Before that it's all hazy and blurry, not in a sense that I do not remember anything, but because I remember almost every pros of a bumping-stranger, but nowhere amidst that, I could find myself, as
you are in your lucid dreams, a observer only.

So if I am referring to a life or anything relevant to life, it's always from the age of 25.
Hence, these 5 years of mine have been the time I lived. If I am to say, I lived as I pleased, that will not be incorrect. Of course, I had to be burdened with the responsibilities, criticism, denial and in terms of acquisition of an elderly child who belonged to any middle-class family; regardless, I was capable of living a life I have desired since my sense of life itself.

With all these sacrifices, compromises I have chose to make with my own will without any expectations in return, instead of being admired, praised, I was being called selfish, thriftless.

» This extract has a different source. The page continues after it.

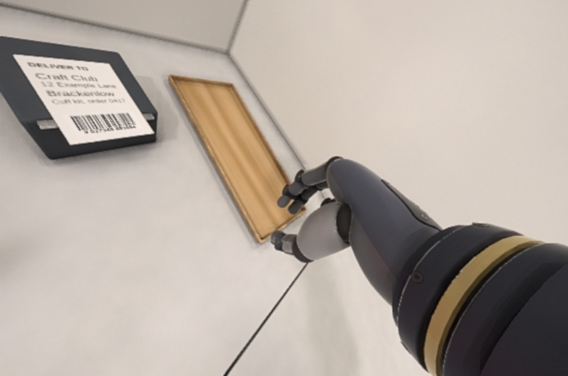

It would be a lie if I say I was not angry or nothing affected me, but just like my sorrow, those were my very own, none to share, no where to be cared.

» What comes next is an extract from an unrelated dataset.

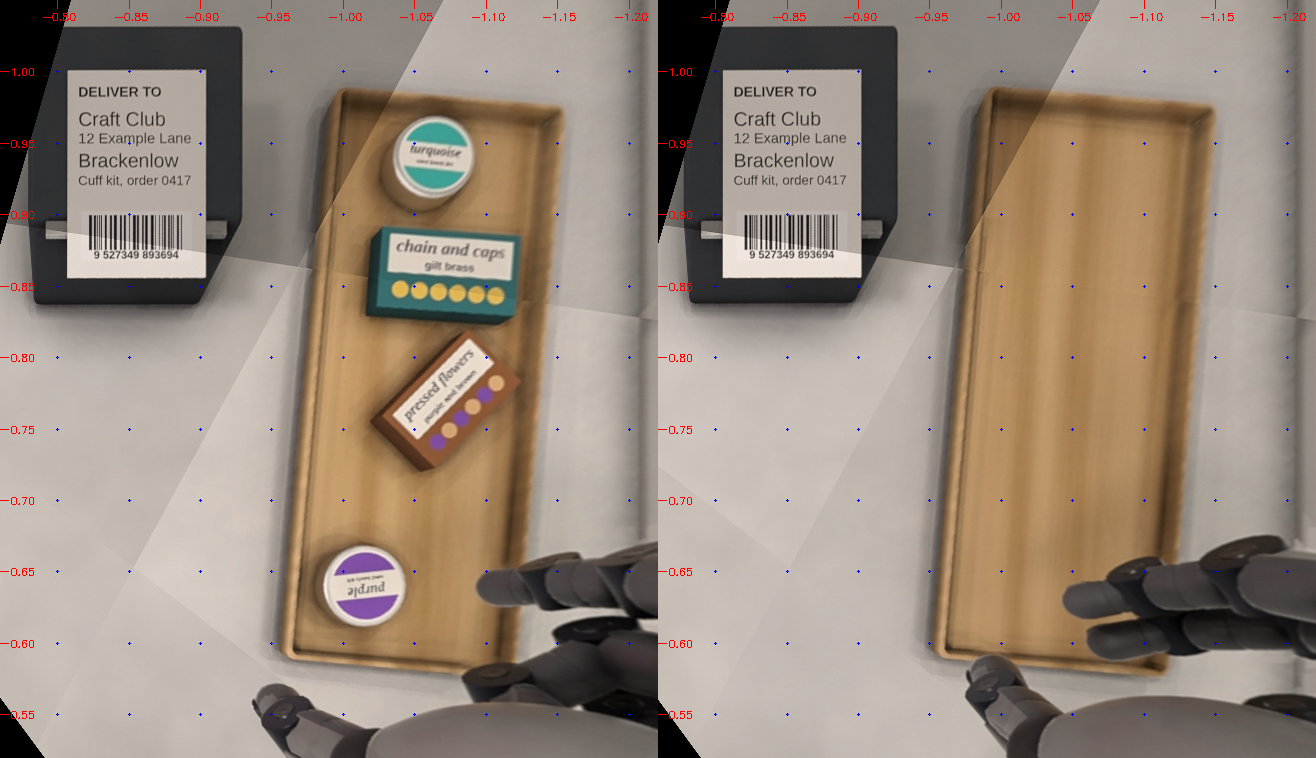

For some reason, people prefers to portrait me as a strong, capable, cheerful, ALWAYS happy with no sadness or depression, free from any worldly burdens or responsibilities. Going through the living, with primal instinct of surviving, being a sinner of never giving up to requiem for a dream, I did not realize it made me look like this.

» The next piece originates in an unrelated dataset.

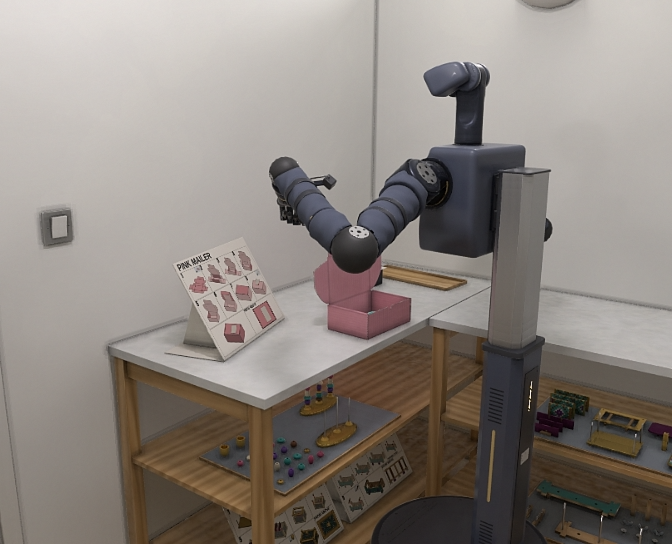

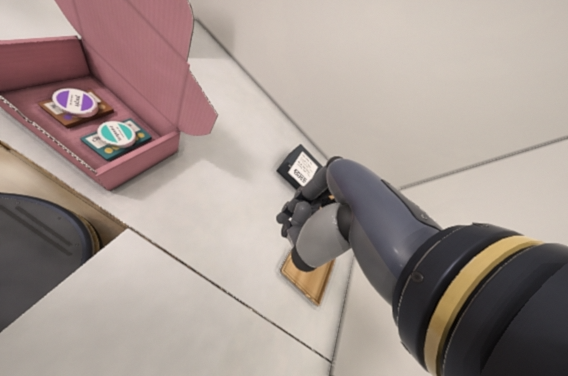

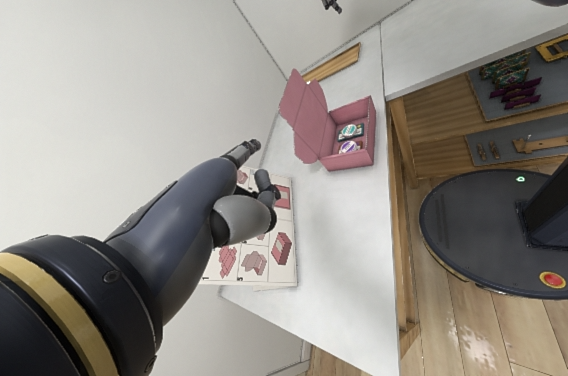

They as well are precisely unwilling of conceding the otherwise upon knowing that, their shiny portrait of "me" is just "how they want me to be", not the "who I really am". And even insist of superimpose this portrait upon me explaining they know me enough and that this-has-always-been-me, so what is wrong with me now!

Since I never go around having a life like any other children, or teenagers, or youth; somehow I have forgotten the very basic rules of society. I have become oblivious of my society, it's men and women, it's culture, and mostly, what the society want me to become.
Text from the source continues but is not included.